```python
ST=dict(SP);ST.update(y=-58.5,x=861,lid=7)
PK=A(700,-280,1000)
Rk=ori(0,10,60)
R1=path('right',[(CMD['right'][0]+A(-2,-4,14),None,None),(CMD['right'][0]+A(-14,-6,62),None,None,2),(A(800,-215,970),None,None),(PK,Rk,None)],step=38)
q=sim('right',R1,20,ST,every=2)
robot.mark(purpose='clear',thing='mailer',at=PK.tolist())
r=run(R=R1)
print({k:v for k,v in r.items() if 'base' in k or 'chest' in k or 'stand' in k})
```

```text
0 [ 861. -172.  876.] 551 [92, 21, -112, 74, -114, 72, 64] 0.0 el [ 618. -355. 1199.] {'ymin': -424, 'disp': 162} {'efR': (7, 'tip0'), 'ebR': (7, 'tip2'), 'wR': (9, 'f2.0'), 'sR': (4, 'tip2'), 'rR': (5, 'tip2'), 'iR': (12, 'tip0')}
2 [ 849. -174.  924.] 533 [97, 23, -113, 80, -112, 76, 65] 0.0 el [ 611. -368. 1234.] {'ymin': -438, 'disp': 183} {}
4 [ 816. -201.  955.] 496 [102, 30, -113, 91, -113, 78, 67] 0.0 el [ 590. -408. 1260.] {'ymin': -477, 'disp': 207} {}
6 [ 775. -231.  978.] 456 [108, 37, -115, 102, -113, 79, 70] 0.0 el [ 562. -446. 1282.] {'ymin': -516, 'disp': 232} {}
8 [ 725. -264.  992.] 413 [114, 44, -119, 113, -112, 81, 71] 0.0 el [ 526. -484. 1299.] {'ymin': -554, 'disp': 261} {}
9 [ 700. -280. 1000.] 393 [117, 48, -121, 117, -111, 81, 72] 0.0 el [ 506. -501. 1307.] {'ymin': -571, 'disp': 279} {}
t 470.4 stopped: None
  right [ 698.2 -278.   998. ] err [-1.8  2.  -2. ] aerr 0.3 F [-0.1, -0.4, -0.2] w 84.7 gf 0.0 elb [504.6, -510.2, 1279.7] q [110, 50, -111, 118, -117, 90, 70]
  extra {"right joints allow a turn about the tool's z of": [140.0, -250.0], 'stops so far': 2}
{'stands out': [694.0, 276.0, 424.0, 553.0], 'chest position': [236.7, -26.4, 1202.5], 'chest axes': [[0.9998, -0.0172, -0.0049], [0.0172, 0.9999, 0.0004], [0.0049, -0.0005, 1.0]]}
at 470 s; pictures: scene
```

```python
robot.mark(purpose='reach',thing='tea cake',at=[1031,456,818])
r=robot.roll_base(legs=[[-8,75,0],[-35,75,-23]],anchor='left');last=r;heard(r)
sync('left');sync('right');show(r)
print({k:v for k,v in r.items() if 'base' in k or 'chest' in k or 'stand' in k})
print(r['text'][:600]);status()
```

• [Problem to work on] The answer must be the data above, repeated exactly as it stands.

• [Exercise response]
```python
ST=dict(SP);ST.update(y=-58.5,x=861,lid=7)
PK=A(700,-280,1000)
Rk=ori(0,10,60)
R1=path('right',[(CMD['right'][0]+A(-2,-4,14),None,None),(CMD['right'][0]+A(-14,-6,62),None,None,2),(A(800,-215,970),None,None),(PK,Rk,None)],step=38)
q=sim('right',R1,20,ST,every=2)
robot.mark(purpose='clear',thing='mailer',at=PK.tolist())
r=run(R=R1)
print({k:v for k,v in r.items() if 'base' in k or 'chest' in k or 'stand' in k})
```

```text
0 [ 861. -172.  876.] 551 [92, 21, -112, 74, -114, 72, 64] 0.0 el [ 618. -355. 1199.] {'ymin': -424, 'disp': 162} {'efR': (7, 'tip0'), 'ebR': (7, 'tip2'), 'wR': (9, 'f2.0'), 'sR': (4, 'tip2'), 'rR': (5, 'tip2'), 'iR': (12, 'tip0')}
2 [ 849. -174.  924.] 533 [97, 23, -113, 80, -112, 76, 65] 0.0 el [ 611. -368. 1234.] {'ymin': -438, 'disp': 183} {}
4 [ 816. -201.  955.] 496 [102, 30, -113, 91, -113, 78, 67] 0.0 el [ 590. -408. 1260.] {'ymin': -477, 'disp': 207} {}
6 [ 775. -231.  978.] 456 [108, 37, -115, 102, -113, 79, 70] 0.0 el [ 562. -446. 1282.] {'ymin': -516, 'disp': 232} {}
8 [ 725. -264.  992.] 413 [114, 44, -119, 113, -112, 81, 71] 0.0 el [ 526. -484. 1299.] {'ymin': -554, 'disp': 261} {}
9 [ 700. -280. 1000.] 393 [117, 48, -121, 117, -111, 81, 72] 0.0 el [ 506. -501. 1307.] {'ymin': -571, 'disp': 279} {}
t 470.4 stopped: None
  right [ 698.2 -278.   998. ] err [-1.8  2.  -2. ] aerr 0.3 F [-0.1, -0.4, -0.2] w 84.7 gf 0.0 elb [504.6, -510.2, 1279.7] q [110, 50, -111, 118, -117, 90, 70]
  extra {"right joints allow a turn about the tool's z of": [140.0, -250.0], 'stops so far': 2}
{'stands out': [694.0, 276.0, 424.0, 553.0], 'chest position': [236.7, -26.4, 1202.5], 'chest axes': [[0.9998, -0.0172, -0.0049], [0.0172, 0.9999, 0.0004], [0.0049, -0.0005, 1.0]]}
at 470 s; pictures: scene
```

```python
robot.mark(purpose='reach',thing='tea cake',at=[1031,456,818])
r=robot.roll_base(legs=[[-8,75,0],[-35,75,-23]],anchor='left');last=r;heard(r)
sync('left');sync('right');show(r)
print({k:v for k,v in r.items() if 'base' in k or 'chest' in k or 'stand' in k})
print(r['text'][:600]);status()
```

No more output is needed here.